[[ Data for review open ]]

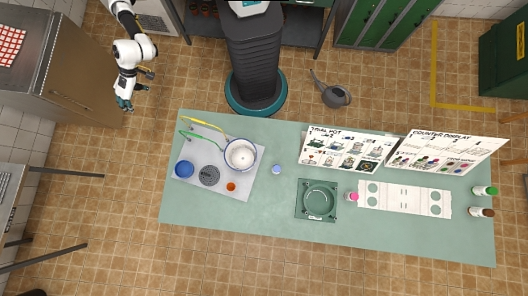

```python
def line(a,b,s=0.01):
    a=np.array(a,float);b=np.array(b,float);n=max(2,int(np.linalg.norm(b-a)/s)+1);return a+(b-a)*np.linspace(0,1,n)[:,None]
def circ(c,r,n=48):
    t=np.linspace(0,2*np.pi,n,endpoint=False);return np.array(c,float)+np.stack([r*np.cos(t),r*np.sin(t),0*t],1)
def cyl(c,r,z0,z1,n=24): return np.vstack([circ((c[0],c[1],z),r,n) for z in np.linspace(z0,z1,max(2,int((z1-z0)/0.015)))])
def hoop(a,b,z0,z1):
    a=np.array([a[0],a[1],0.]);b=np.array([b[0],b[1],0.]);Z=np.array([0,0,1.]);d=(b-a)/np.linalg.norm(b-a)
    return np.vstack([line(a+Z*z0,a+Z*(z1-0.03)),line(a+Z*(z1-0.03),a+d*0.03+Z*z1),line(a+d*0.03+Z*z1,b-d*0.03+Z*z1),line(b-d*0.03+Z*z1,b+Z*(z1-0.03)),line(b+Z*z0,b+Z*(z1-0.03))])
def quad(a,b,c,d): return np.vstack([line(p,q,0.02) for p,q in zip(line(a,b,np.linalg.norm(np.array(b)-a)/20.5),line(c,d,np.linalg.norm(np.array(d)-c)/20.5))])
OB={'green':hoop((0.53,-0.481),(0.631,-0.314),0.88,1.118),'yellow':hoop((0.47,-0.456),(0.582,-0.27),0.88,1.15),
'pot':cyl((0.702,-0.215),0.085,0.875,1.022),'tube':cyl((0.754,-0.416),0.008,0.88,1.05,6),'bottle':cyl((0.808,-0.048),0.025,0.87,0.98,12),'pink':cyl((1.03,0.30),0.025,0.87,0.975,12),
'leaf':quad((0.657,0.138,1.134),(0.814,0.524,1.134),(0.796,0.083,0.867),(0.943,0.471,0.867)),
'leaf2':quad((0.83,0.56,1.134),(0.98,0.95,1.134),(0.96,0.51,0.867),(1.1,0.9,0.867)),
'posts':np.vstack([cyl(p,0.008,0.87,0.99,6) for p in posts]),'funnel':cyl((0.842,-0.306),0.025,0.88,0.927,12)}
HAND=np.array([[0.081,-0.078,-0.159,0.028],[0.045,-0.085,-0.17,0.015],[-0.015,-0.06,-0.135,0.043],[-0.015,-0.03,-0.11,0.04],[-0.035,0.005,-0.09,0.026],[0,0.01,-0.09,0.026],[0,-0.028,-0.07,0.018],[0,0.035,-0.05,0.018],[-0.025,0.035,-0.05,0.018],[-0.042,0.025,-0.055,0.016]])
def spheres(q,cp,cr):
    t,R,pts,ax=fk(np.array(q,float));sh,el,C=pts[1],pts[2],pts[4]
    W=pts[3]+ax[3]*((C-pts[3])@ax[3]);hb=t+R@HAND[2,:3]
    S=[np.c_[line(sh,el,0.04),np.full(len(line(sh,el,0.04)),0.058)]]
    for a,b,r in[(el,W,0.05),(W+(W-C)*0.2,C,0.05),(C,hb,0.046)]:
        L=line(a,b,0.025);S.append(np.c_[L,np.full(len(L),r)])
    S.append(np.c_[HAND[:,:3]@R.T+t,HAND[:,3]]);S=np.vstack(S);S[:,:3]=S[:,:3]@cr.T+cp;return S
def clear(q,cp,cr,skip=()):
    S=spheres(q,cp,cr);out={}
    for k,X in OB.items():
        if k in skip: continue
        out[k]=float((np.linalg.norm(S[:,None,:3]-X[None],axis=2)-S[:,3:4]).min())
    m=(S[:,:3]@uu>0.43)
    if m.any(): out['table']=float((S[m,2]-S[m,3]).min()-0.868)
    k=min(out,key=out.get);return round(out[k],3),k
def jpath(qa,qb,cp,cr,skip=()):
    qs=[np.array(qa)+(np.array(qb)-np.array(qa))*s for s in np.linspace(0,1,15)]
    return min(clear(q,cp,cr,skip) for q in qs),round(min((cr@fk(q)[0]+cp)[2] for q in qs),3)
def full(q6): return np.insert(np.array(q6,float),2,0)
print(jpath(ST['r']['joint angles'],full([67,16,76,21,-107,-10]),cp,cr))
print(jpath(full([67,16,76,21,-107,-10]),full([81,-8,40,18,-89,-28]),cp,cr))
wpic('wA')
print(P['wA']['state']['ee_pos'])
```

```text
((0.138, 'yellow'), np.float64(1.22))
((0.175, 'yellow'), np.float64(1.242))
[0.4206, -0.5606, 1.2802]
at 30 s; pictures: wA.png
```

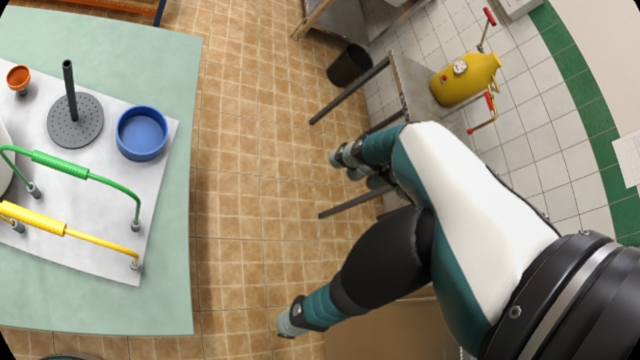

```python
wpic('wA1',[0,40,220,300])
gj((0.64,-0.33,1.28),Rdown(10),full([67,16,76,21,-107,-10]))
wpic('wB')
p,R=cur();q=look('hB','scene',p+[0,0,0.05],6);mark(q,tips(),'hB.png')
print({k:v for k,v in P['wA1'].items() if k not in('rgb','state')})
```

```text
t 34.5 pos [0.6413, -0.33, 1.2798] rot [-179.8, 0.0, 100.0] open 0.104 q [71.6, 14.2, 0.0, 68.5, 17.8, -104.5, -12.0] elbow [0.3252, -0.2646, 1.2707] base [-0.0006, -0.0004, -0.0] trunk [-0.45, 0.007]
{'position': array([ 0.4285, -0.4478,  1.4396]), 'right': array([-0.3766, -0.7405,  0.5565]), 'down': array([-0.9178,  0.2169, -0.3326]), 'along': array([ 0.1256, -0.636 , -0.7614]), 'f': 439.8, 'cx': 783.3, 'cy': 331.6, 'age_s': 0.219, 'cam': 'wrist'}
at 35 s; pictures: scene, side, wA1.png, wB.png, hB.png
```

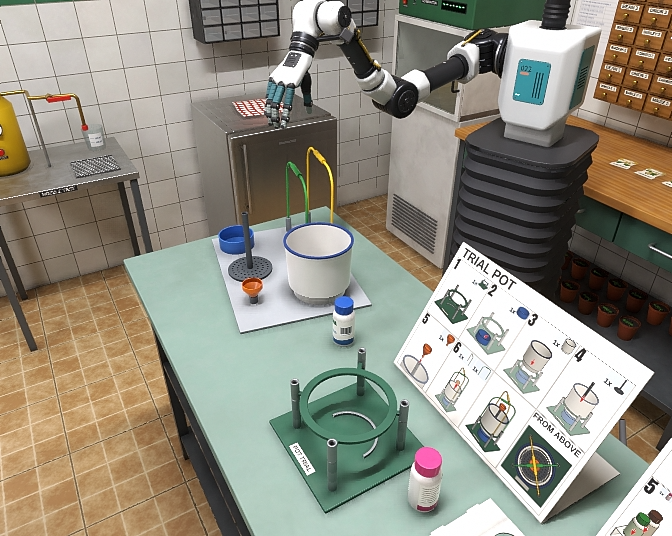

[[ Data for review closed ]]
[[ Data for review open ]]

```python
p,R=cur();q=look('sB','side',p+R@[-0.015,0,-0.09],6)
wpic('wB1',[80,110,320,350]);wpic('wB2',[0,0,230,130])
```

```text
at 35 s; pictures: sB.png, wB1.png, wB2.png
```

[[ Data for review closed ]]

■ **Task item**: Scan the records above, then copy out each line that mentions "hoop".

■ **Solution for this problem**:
def hoop(a,b,z0,z1):
OB={'green':hoop((0.53,-0.481),(0.631,-0.314),0.88,1.118),'yellow':hoop((0.47,-0.456),(0.582,-0.27),0.88,1.15),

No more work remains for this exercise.